Pesquisa analisa a reconfiguração urbana de Campinas após febre amarela

Dissertação de mestrado considerou que a reconfiguração urbana pelo poder público se deu no intuito de melhorar o estado sanitário da cidade. Epidemia era associada à contaminação do solo e da água. Somente em 1901, a febre amarela foi associada ao mosquito Aedes aegypti

Por Amanda Cotrim

Um acontecimento histórico marcou Campinas do final do século XIX: a cidade registrou uma grande epidemia de febre amarela, entre 1889 e 1900, sendo a mais grave em 1889, quando morreram, aproximadamente, 1.200 pessoas, e em 1896, quando 800 pessoas morreram. O município, que registrava precárias condições sanitárias, não oferecia redes de infraestrutura de abastecimento domiciliar de água, canalização de esgoto sanitário e sofria com áreas alagadas; um cenário propício para a difusão de epidemias, especialmente na sua área urbana, como aponta a dissertação de mestrado de Daniela Krogh, defendida no Programa de Pós-Graduação Stricto Sensu em Urbanismo da PUC-Campinas, sob orientação da Profa. Dra. Ivone Salgado.

No período entre 1893 e 1900, visando o combate das epidemias de febre amarela, o poder público promoveu uma reconfiguração urbana na cidade. “Muitos imóveis construídos em taipa de pilão, ou taipa de mão, foram considerados insalubres, assim como as ruas sem calçamento, constantemente em contato com matérias orgânicas em putrefação, sendo necessária a impermeabilização do solo”, explica Daniela. A Comissão Sanitária da época foi chefiada pelo médico Emílio Ribas e a Comissão de Saneamento, pelo engenheiro Saturnino de Brito. As ações promovidas pelo município também se apoiavam na legislação municipal (Código de Posturas, de 1880) e estadual (Código Sanitário do Estado de São Paulo, de 1894).

Daniela agora faz seu doutorado também na PUC-Campinas / Crédito: Álvaro Jr.
Daniela agora faz seu doutorado também na PUC-Campinas / Crédito: Álvaro Jr.

Para poder compreender como a febre amarela impactou a configuração urbana de Campinas, a pesquisa se apoiou em bibliografia consagrada sobre o tema e, principalmente, em documentos do acervo do Arquivo Municipal de Campinas.

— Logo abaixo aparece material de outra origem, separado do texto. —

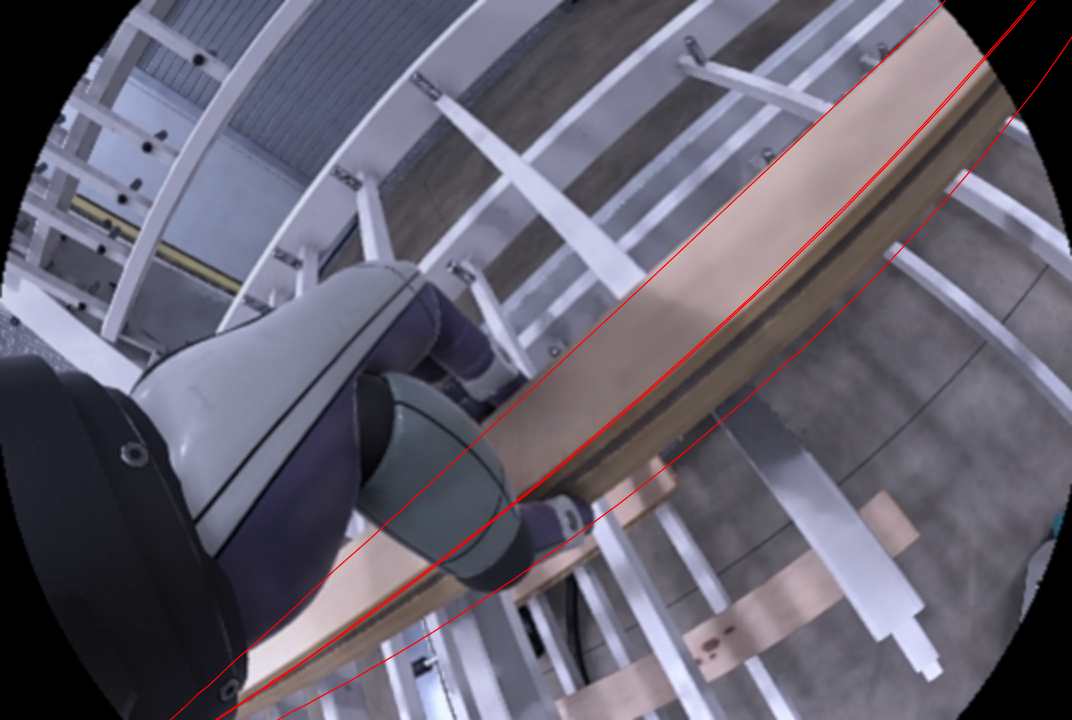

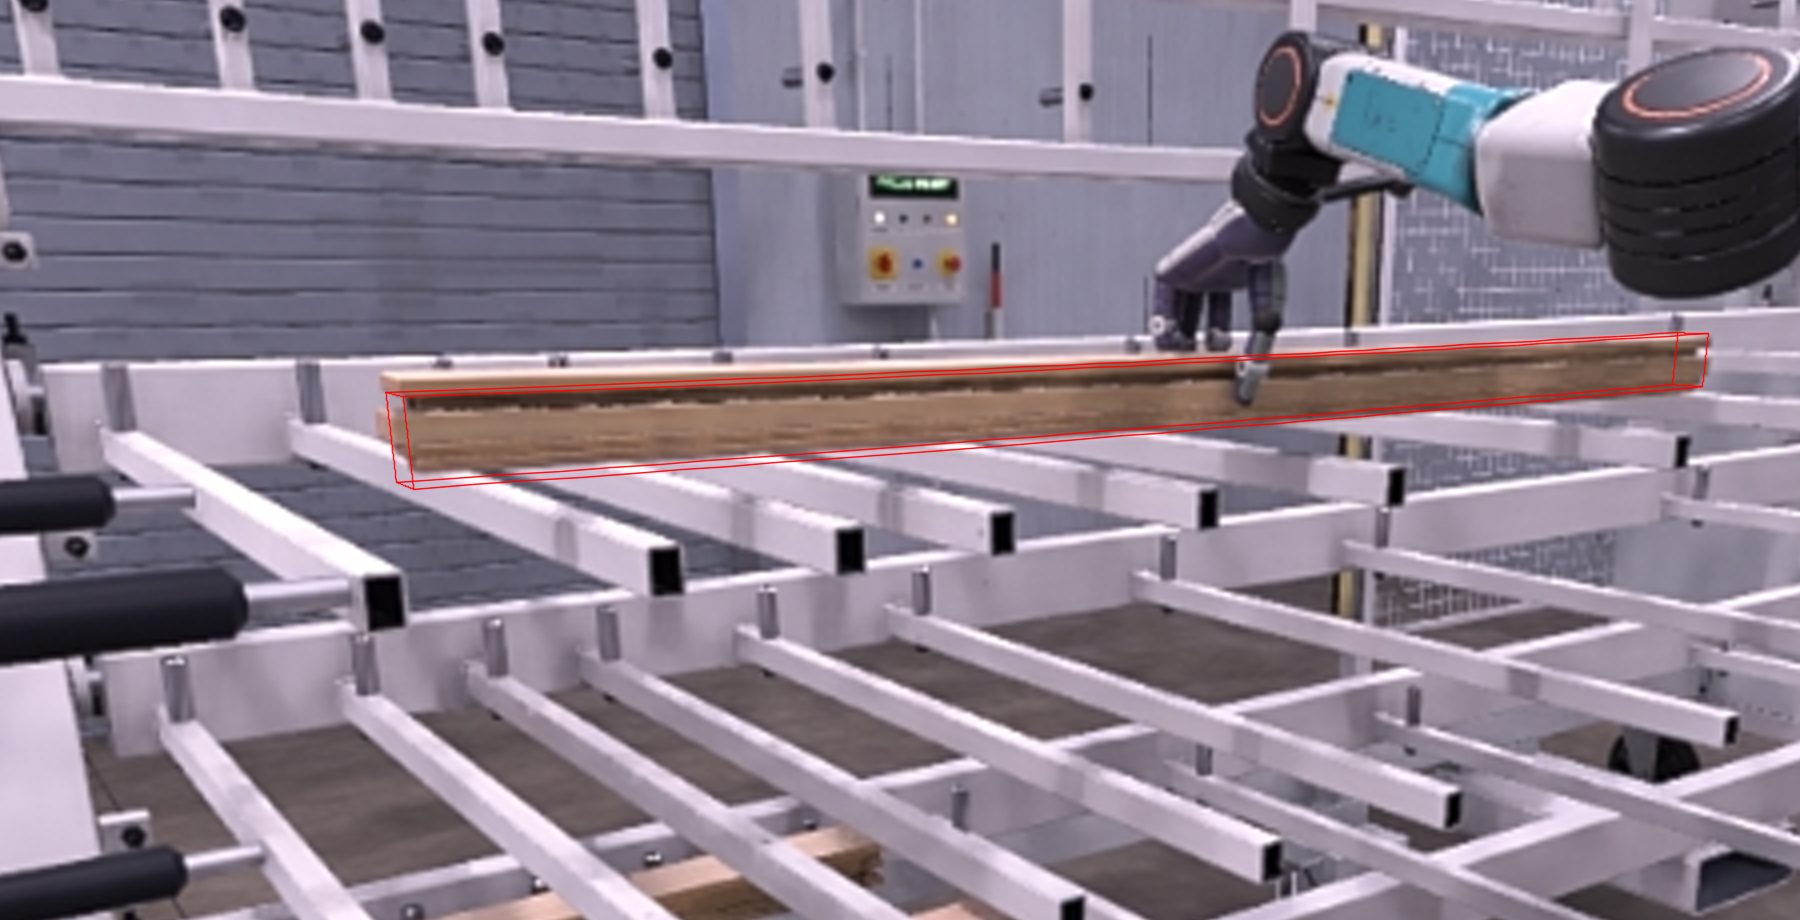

Daniela explica que a maioria dos ofícios solicitava vistorias domiciliárias, desinfecções e pareceres de vistorias sobre casos de pessoas que ficaram doentes por causa da febre amarela. “As ações de combate às epidemias, naquela época, se configuraram em demolições de imóveis, desinfecções de residências e demais estabelecimentos, bem como a proibição de estábulos e cocheiras nas áreas mais adensadas da cidade”, contextualiza.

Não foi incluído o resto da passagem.